In late September 2026, OpenAI was reported to be in talks to raise at least $30 billion at a valuation of roughly $1.4 trillion — a bridge round ahead of a public listing that has now slipped to 2027. Here's why that lands on your desk rather than just your newsfeed: money at that scale buys compute and people. Earlier in the year, reporting put the company's plan at growing from around 4,500 employees toward roughly 8,000 by the end of 2026, with new roles concentrated in research, engineering, product and sales. That's thousands of open requisitions. But more openings does not mean an easier screen — it means a much bigger pile of applications behind each one.
The uncomfortable arithmetic is this: hiring at that speed forces a lab to standardise its first filter. Reviewers cannot read 4,000 resumes per role with the care they'd give 40. So they define criteria against the job post and check each application against them, one line at a time. OpenAI's applications run through Ashby, which keeps your uploaded file for the recruiter but also parses it into structured fields — name, roles, dates, education, skills — and supports AI-assisted review that marks each stated requirement as met or not met, citing the text it found. Your document has two audiences, and the machine reads first.

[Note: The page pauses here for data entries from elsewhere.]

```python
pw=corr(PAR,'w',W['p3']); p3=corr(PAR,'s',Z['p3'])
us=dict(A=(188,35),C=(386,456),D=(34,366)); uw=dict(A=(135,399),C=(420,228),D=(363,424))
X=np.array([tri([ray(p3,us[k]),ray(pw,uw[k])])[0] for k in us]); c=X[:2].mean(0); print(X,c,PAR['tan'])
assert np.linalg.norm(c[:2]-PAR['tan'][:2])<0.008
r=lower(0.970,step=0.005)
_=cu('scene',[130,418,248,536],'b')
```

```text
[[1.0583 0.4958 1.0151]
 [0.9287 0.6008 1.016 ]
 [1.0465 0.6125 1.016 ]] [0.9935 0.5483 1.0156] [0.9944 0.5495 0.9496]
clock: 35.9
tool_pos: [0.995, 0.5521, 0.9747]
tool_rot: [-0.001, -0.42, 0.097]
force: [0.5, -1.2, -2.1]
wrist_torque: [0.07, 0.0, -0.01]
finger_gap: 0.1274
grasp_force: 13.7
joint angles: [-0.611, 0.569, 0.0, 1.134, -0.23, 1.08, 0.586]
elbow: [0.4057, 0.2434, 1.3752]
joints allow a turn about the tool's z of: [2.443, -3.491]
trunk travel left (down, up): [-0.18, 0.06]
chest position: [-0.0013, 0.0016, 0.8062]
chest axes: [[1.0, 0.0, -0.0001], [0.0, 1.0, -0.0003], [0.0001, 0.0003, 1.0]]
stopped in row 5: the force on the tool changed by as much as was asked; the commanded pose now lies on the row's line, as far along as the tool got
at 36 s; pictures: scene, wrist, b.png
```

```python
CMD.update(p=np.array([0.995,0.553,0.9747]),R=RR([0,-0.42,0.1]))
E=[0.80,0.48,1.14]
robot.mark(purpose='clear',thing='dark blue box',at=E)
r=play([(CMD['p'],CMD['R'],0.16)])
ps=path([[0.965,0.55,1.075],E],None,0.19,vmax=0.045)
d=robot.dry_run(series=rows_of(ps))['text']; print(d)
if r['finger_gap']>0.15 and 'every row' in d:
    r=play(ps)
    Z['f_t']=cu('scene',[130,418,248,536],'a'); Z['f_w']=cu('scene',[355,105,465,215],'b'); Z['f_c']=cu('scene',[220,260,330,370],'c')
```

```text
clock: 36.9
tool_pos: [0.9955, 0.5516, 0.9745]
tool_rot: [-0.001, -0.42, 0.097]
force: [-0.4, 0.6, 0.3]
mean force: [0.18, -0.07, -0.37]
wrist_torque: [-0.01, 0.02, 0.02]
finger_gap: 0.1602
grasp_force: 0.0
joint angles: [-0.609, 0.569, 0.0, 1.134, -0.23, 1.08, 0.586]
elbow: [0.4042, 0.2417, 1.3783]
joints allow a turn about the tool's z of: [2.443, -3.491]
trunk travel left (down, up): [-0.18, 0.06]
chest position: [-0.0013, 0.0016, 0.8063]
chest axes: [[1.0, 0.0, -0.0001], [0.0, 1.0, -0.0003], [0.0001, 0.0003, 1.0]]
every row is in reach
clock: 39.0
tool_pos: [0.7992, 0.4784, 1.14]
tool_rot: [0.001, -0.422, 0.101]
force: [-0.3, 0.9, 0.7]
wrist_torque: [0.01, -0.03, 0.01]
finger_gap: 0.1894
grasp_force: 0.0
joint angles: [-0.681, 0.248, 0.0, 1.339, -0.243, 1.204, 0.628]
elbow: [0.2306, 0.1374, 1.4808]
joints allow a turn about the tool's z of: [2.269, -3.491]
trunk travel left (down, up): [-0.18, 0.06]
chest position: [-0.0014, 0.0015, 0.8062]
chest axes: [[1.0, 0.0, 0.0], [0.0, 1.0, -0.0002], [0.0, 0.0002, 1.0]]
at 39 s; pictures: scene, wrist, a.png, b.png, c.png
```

The bridge from a funding headline to your CV is short and practical. Every new team that gets funded writes a job description, and that description is the rubric. A resume that was strong for a generic backend role in 2023 is now competing against candidates who have rewritten their file specifically for post-training, evals, or inference infrastructure. If you're applying to a frontier lab this quarter, you need two things before you hit submit: a file that parses cleanly, and content aimed at one posting rather than twelve. The rest of this article covers how to build both.
What does OpenAI actually screen a resume for?
OpenAI screens for demonstrated ability to ship technical work, not credentials. Its published interview guidance says plainly that the company isn't credential-driven, and its research postings back that up: qualifications appear as "you might thrive in this role if you…" rather than a list of hard requirements. A chip-design research engineer posting asks for strong programming and debugging with a track record of turning technical ideas into working software, experience with reinforcement learning or post-training, and the ability to work independently on ambiguous problems. Not one of those is a degree. A reviewer is looking for evidence you've already done a smaller version of the job.
In practice that means artifacts a stranger can verify in under a minute. A merged contribution to a library the team actually uses. An eval suite you designed, and the failure mode it caught. A fine-tune you ran, with the benchmark delta and the compute it took. A paper, a technical write-up, a released model card. These beat five years of tidy job titles because they answer the only question the screen cares about: what happens after we hire you? Titles describe where you sat. Artifacts describe what you produced. When space is tight, cut the title padding and keep the artifact.
Here's my contrarian read, and I'll defend it: a PhD is the single most overrated line on an AI-lab resume. It's genuinely valuable for interpretability and theory-heavy research, where postings do ask for research experience at that depth. For almost everything else — post-training engineering, evals, inference infra, applied product work — a public track record of shipping beats a thesis nobody will open. OpenAI's residency explicitly recruits people without formal ML credentials who can build and learn fast. What does get people screened out is being a generalist with no visible engagement with the field. Nobody at a frontier lab is hiring you to learn the domain on the job.
How do you write research and infra bullets with measurable impact?
Write every bullet as: what you changed, how you measured it, what moved, and at what scale. "Worked on model training infrastructure" tells a reviewer nothing. "Cut checkpoint restore time from 14 minutes to 90 seconds across a 512-GPU training cluster, recovering roughly 6% of wall-clock time per run" tells them you understand where the cost actually sits. The scale number is doing as much work as the improvement. Frontier labs care about behaviour at size, because plenty of approaches that look elegant on one node fall apart on a thousand. If you have the scale, name it. If you don't, name what you do have honestly and precisely.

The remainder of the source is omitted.